10. Mikroorganismus, der durch einen Übertragungsvektor nach irgendeinem der Ansprüche 4 bis 6 transformiert wurde.

11. E. coli PR13(pBG9), E. coli PR13 (pBG5), E. coli PR13 (pBG3-2) oder E. coli (pBG3-2ΔN), wie erhältlich in den entsprechenden NRRL-Hinterlegungen B-15907, B-15908, B-15909 und B-15910.

12. Verfahren zur Herstellung des Plasmids pBG9 nach Anspruch 9, welches umfaßt:

(a) das Schneiden des Plasmids pBG101-41, NRRL B-15905, mit der Endonuklease BamHI und das Versehen mit glatten Enden durch die Behandlung mit Bal-31 Exonuklease;

(b) das weitere Schneiden von pBG101-41 mit ClaI an der nur einmal vorkommenden Stelle in der pBR322-DNA;

(c) das Erhalten eines glattendigen/ClaI-Protein A Fragments aus dem Plasmid pAc37, und

(d) das Koppeln des Konstrukts aus (c) mit (b).

13. Verfahren zur Herstellung des Plasmids pBG3-2 nach Anspruch 9, welches umfaßt:

(a) das Verdauen des Plasmids pBR325 mit ClaI und SalI und Isolieren des 5368 bp-Fragments;

(b) das Verdauen von pBG5 nach Anspruch 9 mit ClaI und SalI und Isolieren des 2000 bp-Fragments;

(c) das Ligieren der in (a) und (b) erhaltenen Fragmente;

(d) das Verdauen des ligierten Produkts von (c) mit ClaI und Isolieren eines linearen Moleküls von 7,4 kb; und

(e) das Ligieren des 7,4 kb-Moleküls mit einem Linker- DNA-Fragment, das Stop-Codons enthält.

14. Verfahren zur Herstellung des Plasmids pBG3-2ΔN nach Anspruch 9, welches umfaßt:

(a) das Verdauen des Plasmids pBG3-2 nach Anspruch 9 mit der Restriktionsendonuklease Nde;

(b) das Extrahieren des verdauten Plasmids mit Phenol-Ether und das Fällen mit Ethanol; und

(c) das Religieren der in (b) erhaltenen Produkt-DNA bei verdünnter DNA-Konzentration.

15. Verfahren zur Herstellung eines Hybridproteins nach Anspruch 1, welches das Kultivieren von E. coli umfaßt, das eine lon oder pnp-Mutation aufweist und einen rekombinanten DNA-Übertragungsvektor nach Anspruch 4 beherbergt.

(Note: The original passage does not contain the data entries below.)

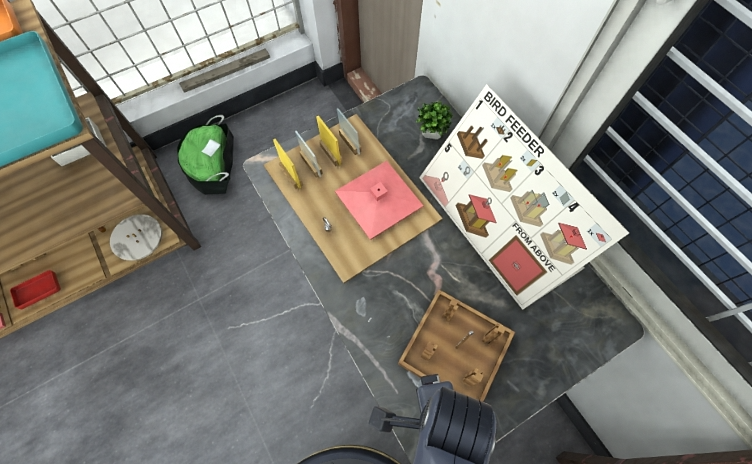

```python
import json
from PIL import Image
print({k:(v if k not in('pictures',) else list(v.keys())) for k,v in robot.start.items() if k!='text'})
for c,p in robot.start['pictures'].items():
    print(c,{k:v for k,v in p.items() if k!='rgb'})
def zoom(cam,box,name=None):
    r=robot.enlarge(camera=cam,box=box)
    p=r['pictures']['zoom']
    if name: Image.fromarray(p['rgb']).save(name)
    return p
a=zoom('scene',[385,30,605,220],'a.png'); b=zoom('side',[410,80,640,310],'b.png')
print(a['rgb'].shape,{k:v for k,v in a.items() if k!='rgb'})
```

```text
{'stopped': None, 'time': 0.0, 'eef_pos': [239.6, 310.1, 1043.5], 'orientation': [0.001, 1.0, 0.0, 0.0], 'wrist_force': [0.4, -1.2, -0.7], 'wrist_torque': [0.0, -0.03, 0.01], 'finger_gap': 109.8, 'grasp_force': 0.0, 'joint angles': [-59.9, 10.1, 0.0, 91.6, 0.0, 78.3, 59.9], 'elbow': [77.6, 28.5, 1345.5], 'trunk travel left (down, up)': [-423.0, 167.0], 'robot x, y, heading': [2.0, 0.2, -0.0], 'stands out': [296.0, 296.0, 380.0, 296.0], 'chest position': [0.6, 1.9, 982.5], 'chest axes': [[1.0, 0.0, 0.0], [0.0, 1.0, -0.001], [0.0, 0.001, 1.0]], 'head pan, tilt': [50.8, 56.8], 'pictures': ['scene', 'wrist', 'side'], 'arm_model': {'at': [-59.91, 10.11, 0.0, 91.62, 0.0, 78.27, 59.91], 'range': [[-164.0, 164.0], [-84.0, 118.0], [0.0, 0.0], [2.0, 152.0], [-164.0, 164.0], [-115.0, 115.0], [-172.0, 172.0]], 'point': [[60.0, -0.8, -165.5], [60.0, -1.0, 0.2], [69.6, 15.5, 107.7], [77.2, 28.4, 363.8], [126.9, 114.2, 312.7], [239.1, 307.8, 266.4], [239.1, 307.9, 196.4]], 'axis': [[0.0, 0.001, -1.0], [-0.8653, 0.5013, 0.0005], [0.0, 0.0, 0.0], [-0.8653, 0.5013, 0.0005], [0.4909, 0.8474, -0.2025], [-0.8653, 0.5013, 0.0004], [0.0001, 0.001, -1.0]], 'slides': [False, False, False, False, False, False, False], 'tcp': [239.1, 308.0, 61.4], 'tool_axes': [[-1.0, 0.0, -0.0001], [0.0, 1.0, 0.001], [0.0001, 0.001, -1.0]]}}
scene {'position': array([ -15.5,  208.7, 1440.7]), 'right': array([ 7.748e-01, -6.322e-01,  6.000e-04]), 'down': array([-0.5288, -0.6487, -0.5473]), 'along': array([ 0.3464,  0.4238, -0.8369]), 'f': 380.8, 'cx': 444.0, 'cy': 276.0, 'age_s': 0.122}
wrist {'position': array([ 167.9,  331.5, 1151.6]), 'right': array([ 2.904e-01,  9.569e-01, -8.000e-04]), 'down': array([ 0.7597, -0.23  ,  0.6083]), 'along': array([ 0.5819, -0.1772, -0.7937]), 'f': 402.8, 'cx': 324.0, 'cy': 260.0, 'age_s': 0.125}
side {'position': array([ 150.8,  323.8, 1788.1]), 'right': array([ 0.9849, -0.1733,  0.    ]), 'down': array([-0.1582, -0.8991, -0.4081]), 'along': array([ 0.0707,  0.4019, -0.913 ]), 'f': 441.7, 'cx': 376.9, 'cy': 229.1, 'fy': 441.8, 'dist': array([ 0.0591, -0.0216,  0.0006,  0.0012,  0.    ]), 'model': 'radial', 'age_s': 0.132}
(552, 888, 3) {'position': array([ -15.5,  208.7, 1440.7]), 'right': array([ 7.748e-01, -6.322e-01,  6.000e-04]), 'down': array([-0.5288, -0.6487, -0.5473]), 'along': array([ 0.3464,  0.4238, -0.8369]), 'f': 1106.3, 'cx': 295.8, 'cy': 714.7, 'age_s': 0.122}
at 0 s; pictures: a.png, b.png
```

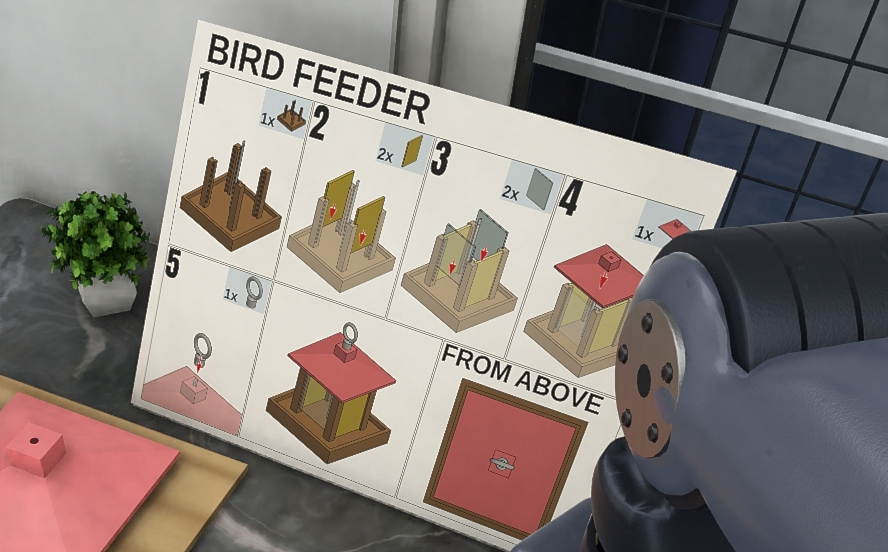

16. Verfahren zur Herstellung eines Hybridproteins nach Anspruch 2, welches das Kultivieren von E. coli umfaßt, das eine lon- oder pnp-Mutation aufweist und einen rekombinanten DNA-Übertragungsvektor nach Anspruch 5 beherbergt.

17. Verfahren zur Herstellung eines Hybridproteins nach Anspruch 3, welches das Kultivieren von E. coli umfaßt, das eine lon- oder pnp-Mutation aufweist und einen rekombinanten DNA-Übertragungsvektor beherbergt, der DNA mit der in Anspruch 6 definierten Nukleotidsequenz minus der letzten fünf Tripletts oder eine äquivalente Nukleotidsequenz, welche Basen enthält, deren translatierter Bereich für dieselbe Aminosäuresequenz kodiert, umfaßt.

18. Verfahren nach irgendeinem der Ansprüche 15 bis 17, worin der Vektor das Plasmid pBG3-2 oder das Plasmid pBG3-2ΔN nach Anspruch 9 ist.

19. Verfahren zur Herstellung eines anderen Proteins als β-Glucuronidase, welches das Kultivieren von E. coli umfaßt, das eine lon- oder pnp-Mutation aufweist und einen rekombinanten DNA-Übertragungsvektor beherbergt, der von dem E. coli co1E1-Plasmid abgeleitet ist und das Gen für das genannte Protein in funktioneller Verknüpfung mit DNA von β-Glucuronidase-Gen, wie von einem E. coli K-12-Derivat erhalten, umfaßt, bei dem das rop-Gen des Vektors teilweise oder vollständig deletiert oder auf andere Weise desaktiviert ist.

20. Verfahren nach Anspruch 19, worin das E. coli K-12-Derivat E. coli MS371 ist.

21. Verfahren nach irgendeinem der Ansprüche 15 bis 20, worin das E. coli, das eine lon- oder pnp-Mutation aufweist, ein E. coli K-12-Derivat ist.

22. Verfahren nach Anspruch 21, worin das E. coli K-12-Derivat E. coli SG20251, NRRL B-15918, oder E. coli PR13 ist.